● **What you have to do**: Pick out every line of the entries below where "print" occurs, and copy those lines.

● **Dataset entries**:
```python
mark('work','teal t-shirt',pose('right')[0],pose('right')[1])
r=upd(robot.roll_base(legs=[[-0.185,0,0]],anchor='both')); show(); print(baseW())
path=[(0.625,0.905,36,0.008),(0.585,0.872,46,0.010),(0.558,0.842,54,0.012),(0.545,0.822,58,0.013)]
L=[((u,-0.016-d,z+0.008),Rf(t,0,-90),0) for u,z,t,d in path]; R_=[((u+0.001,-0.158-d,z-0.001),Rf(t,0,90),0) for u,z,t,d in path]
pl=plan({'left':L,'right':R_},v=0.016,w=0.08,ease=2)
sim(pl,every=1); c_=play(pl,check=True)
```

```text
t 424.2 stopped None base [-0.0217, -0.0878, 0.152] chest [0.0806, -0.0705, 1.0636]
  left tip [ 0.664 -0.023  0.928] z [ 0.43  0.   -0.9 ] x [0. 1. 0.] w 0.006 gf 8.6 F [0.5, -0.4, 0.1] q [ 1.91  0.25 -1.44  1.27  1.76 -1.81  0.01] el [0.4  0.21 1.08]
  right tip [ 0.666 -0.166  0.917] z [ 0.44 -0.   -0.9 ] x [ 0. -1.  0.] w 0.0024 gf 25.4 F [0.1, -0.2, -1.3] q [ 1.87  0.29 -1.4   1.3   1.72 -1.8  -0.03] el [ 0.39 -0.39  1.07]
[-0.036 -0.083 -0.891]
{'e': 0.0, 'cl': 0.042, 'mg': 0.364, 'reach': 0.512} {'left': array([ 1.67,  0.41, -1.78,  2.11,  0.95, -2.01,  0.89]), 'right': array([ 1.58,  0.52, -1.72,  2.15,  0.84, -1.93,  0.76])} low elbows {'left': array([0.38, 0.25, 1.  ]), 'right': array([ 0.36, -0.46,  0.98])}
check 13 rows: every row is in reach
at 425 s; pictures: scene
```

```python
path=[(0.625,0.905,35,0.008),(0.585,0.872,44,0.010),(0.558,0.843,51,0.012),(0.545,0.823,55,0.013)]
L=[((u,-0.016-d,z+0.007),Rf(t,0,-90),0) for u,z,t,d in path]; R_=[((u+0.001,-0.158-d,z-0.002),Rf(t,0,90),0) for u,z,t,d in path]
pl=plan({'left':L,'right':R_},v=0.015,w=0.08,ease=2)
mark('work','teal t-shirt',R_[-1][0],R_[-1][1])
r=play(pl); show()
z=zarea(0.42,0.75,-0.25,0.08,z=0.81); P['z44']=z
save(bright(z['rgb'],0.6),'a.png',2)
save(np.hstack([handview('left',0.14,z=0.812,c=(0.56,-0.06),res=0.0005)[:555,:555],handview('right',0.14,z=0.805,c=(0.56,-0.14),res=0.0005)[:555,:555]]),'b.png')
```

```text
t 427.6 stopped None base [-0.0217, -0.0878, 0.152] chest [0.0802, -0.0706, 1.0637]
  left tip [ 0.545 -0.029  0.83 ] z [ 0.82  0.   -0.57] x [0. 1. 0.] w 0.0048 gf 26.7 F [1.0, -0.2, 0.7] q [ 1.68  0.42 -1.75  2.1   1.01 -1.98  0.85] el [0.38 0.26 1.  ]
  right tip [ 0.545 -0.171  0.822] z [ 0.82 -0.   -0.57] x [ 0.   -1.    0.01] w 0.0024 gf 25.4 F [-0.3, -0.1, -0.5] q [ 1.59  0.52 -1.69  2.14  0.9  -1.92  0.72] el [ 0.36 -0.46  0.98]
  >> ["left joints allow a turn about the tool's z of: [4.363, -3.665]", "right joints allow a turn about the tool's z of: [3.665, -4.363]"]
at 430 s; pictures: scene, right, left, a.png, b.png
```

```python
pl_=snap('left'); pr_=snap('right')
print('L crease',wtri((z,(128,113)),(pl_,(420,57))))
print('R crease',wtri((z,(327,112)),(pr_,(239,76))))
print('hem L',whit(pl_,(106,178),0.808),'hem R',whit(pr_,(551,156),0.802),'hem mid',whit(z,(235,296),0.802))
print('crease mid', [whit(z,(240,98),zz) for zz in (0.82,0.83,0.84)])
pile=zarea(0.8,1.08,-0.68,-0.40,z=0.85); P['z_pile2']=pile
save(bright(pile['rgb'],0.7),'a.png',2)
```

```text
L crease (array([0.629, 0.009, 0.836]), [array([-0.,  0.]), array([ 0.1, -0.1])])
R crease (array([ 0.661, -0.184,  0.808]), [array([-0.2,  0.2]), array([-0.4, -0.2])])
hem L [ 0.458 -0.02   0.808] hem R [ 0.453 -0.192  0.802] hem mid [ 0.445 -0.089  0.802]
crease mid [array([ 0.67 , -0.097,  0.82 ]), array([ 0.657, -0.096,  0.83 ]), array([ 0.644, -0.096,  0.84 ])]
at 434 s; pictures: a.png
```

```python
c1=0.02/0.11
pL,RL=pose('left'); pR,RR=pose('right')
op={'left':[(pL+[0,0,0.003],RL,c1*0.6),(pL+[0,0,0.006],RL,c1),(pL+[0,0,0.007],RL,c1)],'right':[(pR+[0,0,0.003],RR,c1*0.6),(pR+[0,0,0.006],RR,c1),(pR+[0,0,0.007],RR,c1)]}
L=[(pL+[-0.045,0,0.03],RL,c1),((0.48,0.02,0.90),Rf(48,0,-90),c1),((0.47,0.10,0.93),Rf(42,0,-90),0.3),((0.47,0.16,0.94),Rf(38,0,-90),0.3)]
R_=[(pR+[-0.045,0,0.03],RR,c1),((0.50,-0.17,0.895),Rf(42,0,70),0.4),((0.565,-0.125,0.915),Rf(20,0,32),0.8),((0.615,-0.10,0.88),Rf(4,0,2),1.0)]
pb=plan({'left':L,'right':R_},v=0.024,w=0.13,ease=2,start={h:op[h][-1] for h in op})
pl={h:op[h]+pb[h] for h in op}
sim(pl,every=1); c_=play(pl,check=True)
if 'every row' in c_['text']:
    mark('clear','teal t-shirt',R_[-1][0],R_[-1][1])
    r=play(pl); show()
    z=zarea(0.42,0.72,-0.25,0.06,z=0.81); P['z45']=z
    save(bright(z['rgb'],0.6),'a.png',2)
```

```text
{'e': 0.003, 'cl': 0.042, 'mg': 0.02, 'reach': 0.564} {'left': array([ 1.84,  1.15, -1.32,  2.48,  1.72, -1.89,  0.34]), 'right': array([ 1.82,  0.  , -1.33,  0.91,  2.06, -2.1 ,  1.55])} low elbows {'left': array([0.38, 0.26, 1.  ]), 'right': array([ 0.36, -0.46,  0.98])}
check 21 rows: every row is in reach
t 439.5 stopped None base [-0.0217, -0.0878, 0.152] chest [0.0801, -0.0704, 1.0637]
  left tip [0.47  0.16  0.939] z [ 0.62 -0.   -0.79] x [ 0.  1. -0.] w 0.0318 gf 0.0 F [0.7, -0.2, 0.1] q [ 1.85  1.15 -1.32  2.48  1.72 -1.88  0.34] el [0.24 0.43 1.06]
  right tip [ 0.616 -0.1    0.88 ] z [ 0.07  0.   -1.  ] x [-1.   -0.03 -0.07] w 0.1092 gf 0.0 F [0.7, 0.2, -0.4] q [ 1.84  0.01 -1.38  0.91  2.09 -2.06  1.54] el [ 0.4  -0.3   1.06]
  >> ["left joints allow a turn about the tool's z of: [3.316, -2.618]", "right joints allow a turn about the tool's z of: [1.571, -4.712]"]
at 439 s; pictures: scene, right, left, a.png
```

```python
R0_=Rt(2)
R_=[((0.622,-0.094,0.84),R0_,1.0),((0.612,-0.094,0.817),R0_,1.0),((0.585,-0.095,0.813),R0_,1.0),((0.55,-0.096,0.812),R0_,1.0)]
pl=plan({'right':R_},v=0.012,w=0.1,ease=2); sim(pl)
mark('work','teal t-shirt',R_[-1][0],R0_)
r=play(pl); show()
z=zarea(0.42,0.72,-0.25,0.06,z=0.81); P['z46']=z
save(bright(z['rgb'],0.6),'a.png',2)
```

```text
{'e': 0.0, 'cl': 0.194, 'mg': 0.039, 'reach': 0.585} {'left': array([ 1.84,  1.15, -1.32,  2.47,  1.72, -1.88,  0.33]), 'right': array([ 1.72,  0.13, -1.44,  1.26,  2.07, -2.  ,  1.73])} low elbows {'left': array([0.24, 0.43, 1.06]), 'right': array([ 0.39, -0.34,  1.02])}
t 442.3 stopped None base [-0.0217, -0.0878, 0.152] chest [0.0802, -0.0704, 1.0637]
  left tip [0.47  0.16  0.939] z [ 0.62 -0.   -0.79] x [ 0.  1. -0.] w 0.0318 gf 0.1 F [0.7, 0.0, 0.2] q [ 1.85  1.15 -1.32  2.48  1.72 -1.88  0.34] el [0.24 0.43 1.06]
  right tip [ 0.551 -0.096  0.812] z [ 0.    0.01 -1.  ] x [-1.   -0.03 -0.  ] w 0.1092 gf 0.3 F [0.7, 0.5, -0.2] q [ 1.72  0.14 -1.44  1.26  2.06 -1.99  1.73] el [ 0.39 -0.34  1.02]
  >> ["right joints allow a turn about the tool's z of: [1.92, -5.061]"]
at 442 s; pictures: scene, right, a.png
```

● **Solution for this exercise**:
r=upd(robot.roll_base(legs=[[-0.185,0,0]],anchor='both')); show(); print(baseW())
print('L crease',wtri((z,(128,113)),(pl_,(420,57))))
print('R crease',wtri((z,(327,112)),(pr_,(239,76))))
print('hem L',whit(pl_,(106,178),0.808),'hem R',whit(pr_,(551,156),0.802),'hem mid',whit(z,(235,296),0.802))
print('crease mid', [whit(z,(240,98),zz) for zz in (0.82,0.83,0.84)])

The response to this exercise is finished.